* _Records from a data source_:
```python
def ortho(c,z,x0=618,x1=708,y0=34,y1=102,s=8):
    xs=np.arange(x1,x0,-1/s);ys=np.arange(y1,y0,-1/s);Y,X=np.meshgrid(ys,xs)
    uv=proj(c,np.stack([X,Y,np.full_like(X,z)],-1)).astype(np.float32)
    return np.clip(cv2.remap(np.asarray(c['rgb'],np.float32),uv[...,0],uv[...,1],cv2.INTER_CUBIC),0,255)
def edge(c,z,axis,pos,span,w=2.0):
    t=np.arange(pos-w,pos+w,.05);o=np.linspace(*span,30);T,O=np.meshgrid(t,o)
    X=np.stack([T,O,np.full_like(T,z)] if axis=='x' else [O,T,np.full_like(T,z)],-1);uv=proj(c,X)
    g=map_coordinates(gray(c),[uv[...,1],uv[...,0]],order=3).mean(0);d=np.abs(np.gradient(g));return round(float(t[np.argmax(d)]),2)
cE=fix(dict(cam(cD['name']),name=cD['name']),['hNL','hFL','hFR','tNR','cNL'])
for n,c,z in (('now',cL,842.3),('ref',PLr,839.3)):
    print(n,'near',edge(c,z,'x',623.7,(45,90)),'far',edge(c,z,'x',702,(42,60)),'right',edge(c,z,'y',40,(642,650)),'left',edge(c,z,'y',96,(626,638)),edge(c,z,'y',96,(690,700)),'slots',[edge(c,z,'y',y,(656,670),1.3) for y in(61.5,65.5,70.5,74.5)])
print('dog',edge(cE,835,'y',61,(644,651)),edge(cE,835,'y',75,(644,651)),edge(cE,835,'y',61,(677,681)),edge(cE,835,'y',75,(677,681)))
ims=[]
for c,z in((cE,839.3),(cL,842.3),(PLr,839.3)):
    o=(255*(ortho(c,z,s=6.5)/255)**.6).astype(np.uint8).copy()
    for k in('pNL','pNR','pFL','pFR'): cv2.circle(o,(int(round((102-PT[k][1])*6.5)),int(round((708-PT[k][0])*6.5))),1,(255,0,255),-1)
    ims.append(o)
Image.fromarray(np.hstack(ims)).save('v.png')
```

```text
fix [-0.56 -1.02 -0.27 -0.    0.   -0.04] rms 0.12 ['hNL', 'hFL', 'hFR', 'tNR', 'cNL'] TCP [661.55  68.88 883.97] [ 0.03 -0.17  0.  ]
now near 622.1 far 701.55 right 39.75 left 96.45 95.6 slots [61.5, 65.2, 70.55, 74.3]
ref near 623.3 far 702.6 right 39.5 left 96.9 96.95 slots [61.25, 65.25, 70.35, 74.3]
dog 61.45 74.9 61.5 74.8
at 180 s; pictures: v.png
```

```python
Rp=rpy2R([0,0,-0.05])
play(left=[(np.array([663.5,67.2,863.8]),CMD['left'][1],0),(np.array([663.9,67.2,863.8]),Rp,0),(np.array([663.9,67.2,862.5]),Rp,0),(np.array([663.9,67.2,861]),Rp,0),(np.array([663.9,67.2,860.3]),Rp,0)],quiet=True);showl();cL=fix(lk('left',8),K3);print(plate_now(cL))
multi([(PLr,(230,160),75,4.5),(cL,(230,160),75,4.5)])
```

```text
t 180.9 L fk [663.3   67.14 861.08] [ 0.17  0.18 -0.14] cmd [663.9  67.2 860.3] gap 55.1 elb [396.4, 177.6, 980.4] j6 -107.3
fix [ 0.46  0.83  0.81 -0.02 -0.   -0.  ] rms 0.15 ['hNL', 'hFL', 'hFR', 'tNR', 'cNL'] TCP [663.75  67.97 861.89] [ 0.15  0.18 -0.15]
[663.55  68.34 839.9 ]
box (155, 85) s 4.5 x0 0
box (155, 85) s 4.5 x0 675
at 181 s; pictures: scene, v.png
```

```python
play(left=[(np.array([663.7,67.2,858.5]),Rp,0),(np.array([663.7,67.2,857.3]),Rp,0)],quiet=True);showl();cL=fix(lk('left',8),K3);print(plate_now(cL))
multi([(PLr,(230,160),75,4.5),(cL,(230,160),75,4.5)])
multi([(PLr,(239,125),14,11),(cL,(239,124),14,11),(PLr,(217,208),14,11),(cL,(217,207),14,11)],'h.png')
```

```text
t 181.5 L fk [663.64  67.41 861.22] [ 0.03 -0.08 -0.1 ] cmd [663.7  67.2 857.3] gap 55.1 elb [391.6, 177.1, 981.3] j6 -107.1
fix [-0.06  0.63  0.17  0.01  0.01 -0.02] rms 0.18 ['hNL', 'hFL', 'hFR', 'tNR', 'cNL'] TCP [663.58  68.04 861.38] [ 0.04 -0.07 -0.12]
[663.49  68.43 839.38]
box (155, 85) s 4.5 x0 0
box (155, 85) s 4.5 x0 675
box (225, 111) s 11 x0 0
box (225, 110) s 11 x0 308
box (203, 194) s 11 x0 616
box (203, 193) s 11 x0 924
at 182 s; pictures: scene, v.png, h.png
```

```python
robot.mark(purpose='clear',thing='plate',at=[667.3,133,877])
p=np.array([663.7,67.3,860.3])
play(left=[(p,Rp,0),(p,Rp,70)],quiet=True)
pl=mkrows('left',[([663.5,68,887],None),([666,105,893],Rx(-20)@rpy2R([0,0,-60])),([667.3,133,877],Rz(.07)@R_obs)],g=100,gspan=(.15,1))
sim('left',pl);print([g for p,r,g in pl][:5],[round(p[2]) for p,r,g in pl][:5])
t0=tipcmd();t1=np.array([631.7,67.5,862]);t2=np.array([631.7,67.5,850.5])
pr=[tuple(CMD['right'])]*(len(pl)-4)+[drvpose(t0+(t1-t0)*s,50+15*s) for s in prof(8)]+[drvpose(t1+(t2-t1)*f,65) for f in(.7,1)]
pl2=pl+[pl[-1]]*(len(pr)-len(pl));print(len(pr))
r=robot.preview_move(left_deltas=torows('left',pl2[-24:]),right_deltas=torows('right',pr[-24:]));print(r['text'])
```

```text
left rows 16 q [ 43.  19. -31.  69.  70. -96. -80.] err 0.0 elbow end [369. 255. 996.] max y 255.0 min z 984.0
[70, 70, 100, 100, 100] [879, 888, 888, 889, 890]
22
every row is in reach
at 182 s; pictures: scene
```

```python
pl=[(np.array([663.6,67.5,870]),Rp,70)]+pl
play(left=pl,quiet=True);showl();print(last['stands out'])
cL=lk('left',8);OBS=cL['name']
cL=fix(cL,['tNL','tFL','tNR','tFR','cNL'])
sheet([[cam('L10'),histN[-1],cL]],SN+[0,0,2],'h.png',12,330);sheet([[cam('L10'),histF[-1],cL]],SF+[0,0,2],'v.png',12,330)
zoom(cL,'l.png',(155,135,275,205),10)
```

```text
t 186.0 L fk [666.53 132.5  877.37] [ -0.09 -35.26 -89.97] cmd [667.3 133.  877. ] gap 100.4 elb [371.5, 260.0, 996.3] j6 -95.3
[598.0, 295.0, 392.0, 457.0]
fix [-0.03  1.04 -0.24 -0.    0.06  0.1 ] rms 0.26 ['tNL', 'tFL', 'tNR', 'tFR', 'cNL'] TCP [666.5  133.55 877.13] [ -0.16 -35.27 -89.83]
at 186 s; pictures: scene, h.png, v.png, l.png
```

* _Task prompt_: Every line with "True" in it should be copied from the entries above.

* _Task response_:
play(left=[(np.array([663.5,67.2,863.8]),CMD['left'][1],0),(np.array([663.9,67.2,863.8]),Rp,0),(np.array([663.9,67.2,862.5]),Rp,0),(np.array([663.9,67.2,861]),Rp,0),(np.array([663.9,67.2,860.3]),Rp,0)],quiet=True);showl();cL=fix(lk('left',8),K3);print(plate_now(cL))
play(left=[(np.array([663.7,67.2,858.5]),Rp,0),(np.array([663.7,67.2,857.3]),Rp,0)],quiet=True);showl();cL=fix(lk('left',8),K3);print(plate_now(cL))
play(left=[(p,Rp,0),(p,Rp,70)],quiet=True)
play(left=pl,quiet=True);showl();print(last['stands out'])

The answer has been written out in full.